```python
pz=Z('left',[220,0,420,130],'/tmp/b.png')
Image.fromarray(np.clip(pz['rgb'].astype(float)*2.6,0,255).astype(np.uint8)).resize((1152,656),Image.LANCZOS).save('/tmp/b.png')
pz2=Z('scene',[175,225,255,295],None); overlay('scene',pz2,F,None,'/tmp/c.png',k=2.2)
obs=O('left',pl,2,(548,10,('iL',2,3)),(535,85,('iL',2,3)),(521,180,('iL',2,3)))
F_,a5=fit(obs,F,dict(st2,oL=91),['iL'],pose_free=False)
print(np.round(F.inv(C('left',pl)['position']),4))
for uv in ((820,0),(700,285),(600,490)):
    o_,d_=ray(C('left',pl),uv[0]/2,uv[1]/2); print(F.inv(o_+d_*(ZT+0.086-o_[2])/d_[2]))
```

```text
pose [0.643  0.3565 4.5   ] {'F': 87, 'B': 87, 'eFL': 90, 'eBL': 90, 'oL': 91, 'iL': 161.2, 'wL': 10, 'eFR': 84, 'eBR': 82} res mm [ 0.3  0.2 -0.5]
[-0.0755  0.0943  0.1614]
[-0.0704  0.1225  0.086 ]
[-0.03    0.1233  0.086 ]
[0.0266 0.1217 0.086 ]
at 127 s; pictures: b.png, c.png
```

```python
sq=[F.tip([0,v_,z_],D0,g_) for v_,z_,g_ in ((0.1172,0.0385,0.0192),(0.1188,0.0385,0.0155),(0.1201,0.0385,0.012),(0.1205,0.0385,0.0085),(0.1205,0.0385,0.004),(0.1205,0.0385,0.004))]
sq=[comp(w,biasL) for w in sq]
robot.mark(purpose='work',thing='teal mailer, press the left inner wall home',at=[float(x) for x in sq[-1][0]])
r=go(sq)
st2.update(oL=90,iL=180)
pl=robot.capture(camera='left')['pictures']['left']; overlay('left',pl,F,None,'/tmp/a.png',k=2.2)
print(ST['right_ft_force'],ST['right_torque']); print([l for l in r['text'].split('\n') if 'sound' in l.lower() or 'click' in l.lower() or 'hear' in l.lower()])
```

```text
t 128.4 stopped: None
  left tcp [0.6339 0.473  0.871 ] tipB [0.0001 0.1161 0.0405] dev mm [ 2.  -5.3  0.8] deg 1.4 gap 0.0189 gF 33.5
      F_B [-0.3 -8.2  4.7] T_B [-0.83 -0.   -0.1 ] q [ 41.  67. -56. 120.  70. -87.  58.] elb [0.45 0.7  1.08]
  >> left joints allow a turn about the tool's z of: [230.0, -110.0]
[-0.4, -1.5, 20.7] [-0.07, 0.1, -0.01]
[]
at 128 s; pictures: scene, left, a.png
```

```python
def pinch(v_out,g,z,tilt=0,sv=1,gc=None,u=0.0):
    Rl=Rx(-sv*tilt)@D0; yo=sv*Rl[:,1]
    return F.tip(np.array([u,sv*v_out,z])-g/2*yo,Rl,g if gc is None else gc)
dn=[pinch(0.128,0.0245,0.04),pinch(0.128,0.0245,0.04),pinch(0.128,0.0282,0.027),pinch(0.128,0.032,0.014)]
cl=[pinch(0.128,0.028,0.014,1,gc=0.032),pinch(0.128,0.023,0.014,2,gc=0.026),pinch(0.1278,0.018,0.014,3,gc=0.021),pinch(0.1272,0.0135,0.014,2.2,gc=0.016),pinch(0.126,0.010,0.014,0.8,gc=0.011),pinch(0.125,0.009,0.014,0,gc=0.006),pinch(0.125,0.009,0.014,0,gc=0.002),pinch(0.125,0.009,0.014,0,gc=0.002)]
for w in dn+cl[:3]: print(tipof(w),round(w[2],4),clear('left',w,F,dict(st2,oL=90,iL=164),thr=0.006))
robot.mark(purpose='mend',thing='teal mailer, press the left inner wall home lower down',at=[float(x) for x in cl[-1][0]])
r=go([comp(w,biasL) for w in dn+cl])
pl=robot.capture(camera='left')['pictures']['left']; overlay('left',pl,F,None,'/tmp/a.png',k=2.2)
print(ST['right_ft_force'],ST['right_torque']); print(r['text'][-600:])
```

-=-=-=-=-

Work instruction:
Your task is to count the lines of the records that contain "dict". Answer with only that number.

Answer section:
2